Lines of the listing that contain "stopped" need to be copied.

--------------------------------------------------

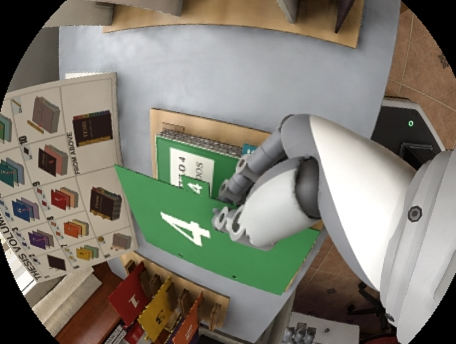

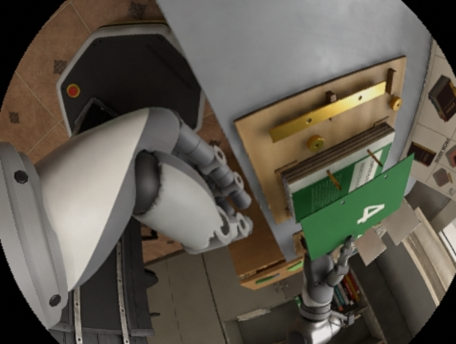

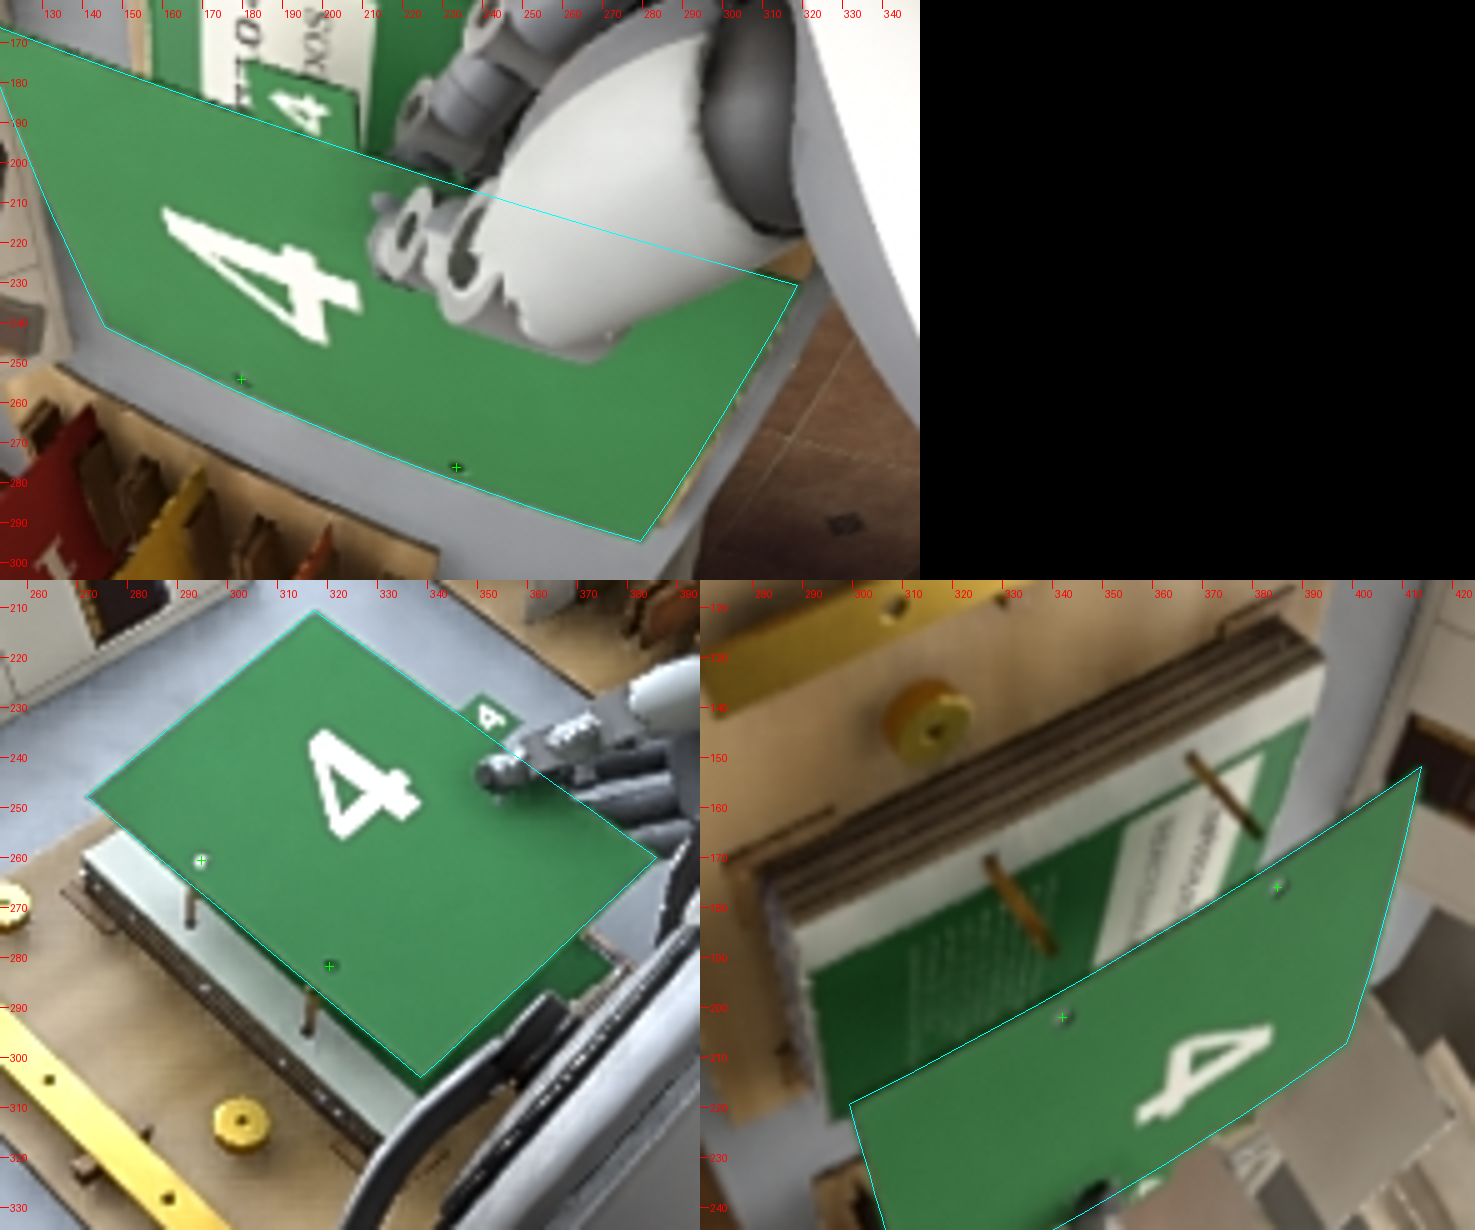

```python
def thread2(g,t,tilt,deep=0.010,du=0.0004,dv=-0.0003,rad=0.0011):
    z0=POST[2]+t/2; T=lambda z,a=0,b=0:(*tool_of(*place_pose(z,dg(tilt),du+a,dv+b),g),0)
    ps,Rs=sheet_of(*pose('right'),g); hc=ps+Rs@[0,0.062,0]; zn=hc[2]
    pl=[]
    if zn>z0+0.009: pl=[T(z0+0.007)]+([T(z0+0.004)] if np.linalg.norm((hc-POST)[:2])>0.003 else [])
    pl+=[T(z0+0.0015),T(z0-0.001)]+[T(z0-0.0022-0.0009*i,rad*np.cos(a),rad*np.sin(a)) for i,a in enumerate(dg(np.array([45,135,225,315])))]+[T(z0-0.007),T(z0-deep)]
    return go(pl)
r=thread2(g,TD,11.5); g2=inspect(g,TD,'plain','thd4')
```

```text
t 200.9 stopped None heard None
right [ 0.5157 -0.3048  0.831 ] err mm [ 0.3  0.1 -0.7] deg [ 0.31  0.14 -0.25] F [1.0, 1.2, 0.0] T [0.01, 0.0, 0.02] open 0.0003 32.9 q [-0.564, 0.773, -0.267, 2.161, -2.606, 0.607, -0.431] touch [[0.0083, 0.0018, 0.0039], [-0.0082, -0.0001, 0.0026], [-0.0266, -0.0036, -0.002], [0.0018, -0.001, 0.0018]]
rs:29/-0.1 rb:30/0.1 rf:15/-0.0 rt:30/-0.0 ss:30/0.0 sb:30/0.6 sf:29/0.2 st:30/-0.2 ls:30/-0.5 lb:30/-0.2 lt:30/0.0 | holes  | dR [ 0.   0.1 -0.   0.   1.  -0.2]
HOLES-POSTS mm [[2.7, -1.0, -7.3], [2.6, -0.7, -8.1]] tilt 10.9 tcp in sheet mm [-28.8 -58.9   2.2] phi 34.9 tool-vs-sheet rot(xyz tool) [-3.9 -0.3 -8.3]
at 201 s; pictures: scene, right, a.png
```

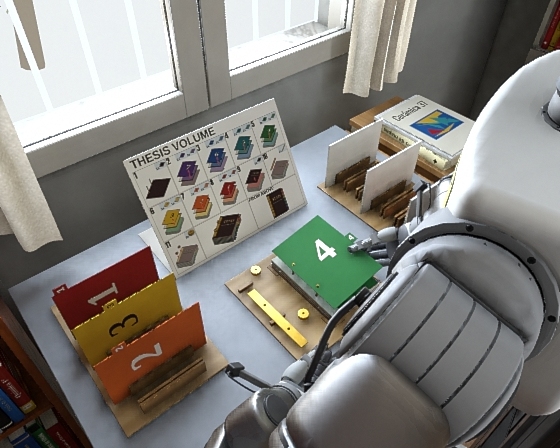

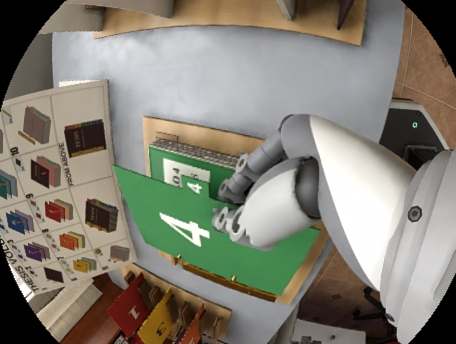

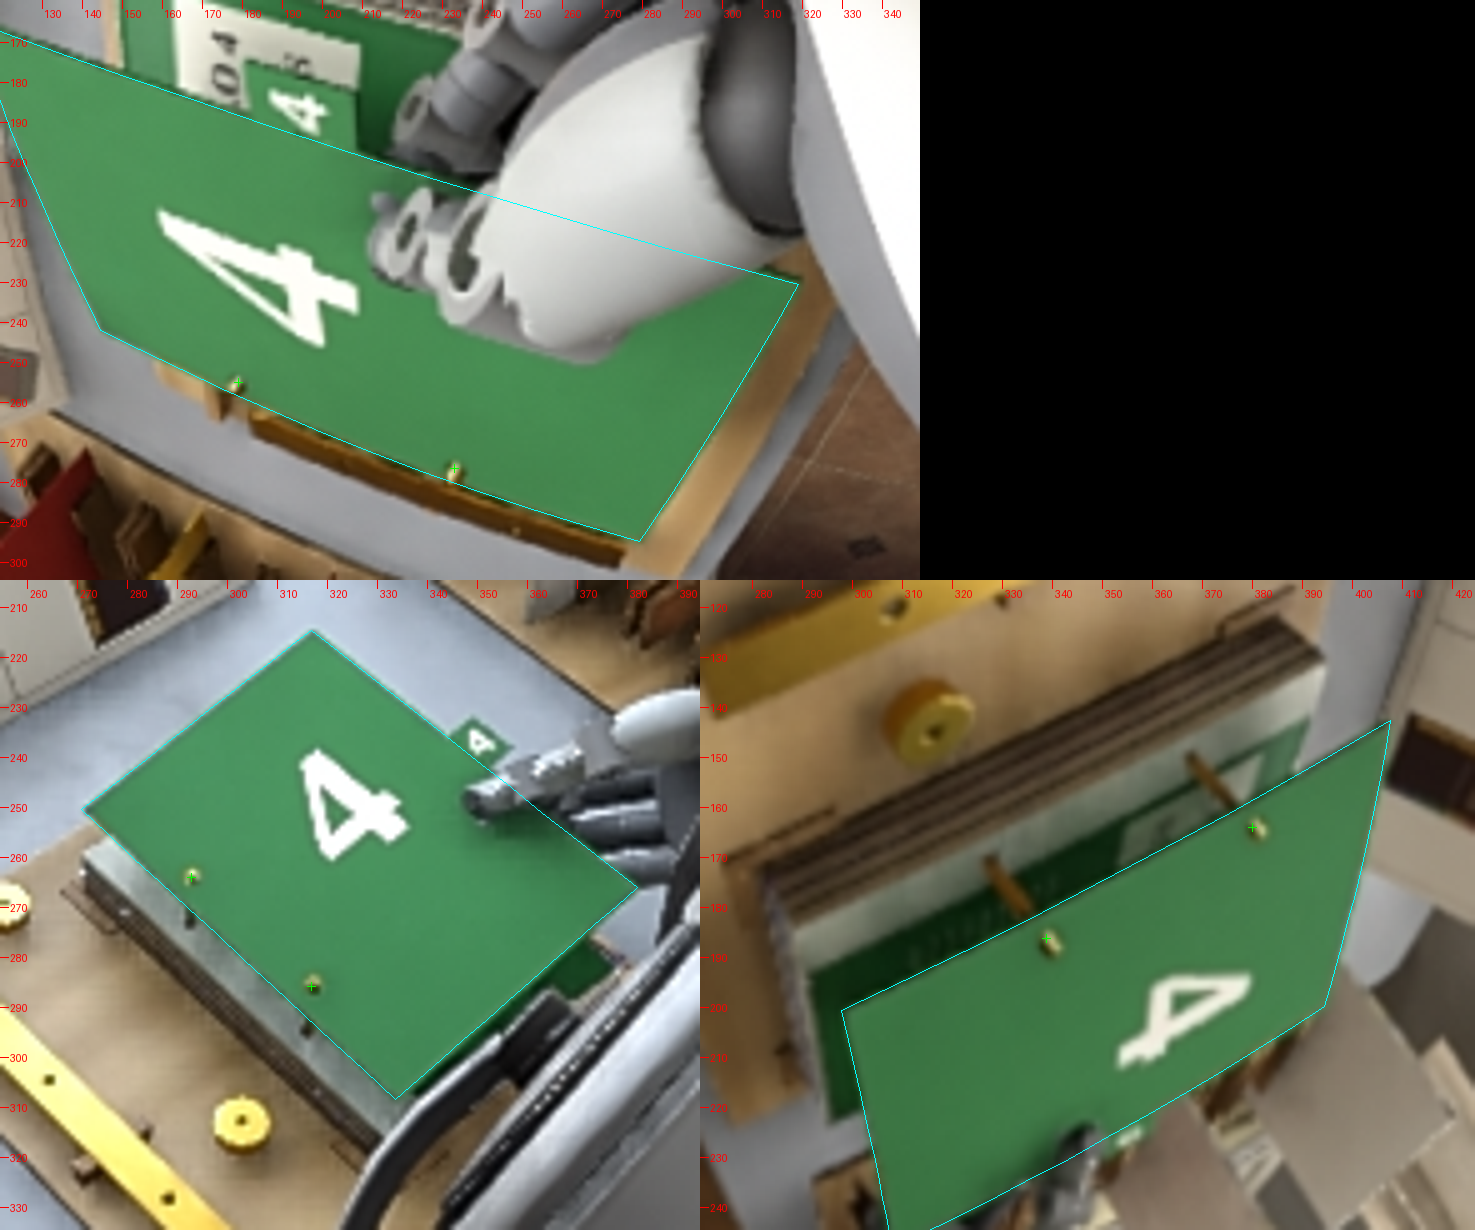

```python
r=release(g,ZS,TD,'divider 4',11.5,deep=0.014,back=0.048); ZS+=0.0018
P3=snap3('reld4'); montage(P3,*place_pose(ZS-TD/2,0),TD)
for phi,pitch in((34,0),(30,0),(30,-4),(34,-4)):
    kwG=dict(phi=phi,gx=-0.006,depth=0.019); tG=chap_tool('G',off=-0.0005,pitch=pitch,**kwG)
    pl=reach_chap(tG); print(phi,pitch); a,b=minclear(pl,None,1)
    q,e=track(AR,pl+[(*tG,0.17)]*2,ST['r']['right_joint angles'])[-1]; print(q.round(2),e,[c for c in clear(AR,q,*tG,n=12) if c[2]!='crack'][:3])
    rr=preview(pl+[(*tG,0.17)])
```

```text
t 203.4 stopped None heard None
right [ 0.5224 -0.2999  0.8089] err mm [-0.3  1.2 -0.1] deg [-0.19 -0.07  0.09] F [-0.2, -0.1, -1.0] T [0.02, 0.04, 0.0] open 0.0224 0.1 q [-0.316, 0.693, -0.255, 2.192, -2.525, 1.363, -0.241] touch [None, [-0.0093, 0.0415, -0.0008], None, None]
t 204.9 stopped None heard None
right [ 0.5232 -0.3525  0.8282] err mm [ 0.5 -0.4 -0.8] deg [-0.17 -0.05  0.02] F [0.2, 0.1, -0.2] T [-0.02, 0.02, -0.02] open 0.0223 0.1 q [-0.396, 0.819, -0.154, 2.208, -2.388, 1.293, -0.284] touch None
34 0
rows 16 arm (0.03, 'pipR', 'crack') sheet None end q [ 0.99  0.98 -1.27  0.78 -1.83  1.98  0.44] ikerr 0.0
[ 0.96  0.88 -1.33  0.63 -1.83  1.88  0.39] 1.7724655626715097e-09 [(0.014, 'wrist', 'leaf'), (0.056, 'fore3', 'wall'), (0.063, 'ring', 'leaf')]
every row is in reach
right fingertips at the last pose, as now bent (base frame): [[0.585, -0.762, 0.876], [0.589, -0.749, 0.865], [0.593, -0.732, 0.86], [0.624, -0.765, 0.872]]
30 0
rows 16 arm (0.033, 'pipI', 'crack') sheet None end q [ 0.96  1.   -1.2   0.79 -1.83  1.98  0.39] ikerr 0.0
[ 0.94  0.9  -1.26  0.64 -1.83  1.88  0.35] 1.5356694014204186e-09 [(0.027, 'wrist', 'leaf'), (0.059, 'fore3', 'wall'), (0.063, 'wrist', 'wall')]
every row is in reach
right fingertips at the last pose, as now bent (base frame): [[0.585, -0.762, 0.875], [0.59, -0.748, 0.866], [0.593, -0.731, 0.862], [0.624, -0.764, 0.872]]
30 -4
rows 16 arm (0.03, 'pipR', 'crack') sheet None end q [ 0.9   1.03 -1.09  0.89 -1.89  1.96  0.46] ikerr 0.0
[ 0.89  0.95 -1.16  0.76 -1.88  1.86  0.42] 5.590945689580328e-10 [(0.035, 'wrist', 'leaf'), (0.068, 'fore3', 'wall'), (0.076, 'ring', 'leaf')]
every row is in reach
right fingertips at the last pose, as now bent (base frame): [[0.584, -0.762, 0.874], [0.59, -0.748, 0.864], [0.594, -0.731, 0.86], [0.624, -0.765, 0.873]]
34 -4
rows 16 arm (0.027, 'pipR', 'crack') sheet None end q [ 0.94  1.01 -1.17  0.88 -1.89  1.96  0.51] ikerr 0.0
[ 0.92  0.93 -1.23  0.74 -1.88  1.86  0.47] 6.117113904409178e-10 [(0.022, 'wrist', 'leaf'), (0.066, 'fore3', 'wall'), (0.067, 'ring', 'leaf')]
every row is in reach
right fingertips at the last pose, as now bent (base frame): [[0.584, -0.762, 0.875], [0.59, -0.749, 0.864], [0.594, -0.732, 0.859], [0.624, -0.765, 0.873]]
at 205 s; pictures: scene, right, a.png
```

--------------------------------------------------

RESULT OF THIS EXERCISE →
t 200.9 stopped None heard None
t 203.4 stopped None heard None
t 204.9 stopped None heard None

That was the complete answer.